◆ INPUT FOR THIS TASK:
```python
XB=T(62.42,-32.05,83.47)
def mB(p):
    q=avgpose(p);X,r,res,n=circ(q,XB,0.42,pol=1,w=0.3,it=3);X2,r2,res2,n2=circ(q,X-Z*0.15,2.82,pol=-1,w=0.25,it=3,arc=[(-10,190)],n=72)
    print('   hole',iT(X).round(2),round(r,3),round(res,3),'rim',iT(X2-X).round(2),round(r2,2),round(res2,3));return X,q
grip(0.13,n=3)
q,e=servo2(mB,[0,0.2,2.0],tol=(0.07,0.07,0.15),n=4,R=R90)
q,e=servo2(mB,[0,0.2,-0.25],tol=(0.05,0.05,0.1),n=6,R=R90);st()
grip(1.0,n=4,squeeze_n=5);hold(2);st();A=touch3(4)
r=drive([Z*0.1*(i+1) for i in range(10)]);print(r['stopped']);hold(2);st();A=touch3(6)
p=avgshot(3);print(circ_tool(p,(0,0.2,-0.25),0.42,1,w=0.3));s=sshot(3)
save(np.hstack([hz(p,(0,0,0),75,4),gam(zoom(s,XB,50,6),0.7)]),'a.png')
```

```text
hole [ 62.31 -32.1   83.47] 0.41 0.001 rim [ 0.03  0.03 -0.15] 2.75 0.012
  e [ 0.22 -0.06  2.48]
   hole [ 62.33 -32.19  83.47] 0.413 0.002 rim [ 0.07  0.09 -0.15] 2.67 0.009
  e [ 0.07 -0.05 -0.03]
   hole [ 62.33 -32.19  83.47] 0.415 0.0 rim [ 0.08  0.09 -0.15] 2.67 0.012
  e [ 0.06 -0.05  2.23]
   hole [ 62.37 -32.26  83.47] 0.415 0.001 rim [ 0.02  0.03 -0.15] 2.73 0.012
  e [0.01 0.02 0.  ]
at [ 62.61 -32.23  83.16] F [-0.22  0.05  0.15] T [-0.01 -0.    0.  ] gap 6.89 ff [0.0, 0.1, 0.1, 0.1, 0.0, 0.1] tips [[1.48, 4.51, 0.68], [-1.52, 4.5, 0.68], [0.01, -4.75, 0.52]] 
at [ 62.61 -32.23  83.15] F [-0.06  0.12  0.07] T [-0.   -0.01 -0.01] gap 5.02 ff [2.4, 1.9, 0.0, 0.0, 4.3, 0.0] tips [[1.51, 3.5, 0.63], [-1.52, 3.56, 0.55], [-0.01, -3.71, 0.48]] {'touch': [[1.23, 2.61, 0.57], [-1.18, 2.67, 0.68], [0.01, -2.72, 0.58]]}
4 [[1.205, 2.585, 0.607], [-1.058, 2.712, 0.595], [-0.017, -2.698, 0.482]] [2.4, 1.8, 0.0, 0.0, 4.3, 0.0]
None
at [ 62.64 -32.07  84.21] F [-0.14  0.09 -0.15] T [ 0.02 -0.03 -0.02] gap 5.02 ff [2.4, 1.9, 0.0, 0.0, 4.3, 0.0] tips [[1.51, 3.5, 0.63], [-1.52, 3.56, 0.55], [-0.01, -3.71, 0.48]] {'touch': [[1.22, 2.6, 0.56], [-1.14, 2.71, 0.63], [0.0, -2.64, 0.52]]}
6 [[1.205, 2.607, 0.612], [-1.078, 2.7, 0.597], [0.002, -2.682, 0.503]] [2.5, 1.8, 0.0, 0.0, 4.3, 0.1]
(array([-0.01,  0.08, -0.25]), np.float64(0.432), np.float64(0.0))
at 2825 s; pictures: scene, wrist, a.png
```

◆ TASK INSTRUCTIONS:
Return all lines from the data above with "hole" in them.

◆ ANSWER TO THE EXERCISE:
    print('   hole',iT(X).round(2),round(r,3),round(res,3),'rim',iT(X2-X).round(2),round(r2,2),round(res2,3));return X,q
hole [ 62.31 -32.1   83.47] 0.41 0.001 rim [ 0.03  0.03 -0.15] 2.75 0.012
   hole [ 62.33 -32.19  83.47] 0.413 0.002 rim [ 0.07  0.09 -0.15] 2.67 0.009
   hole [ 62.33 -32.19  83.47] 0.415 0.0 rim [ 0.08  0.09 -0.15] 2.67 0.012
   hole [ 62.37 -32.26  83.47] 0.415 0.001 rim [ 0.02  0.03 -0.15] 2.73 0.012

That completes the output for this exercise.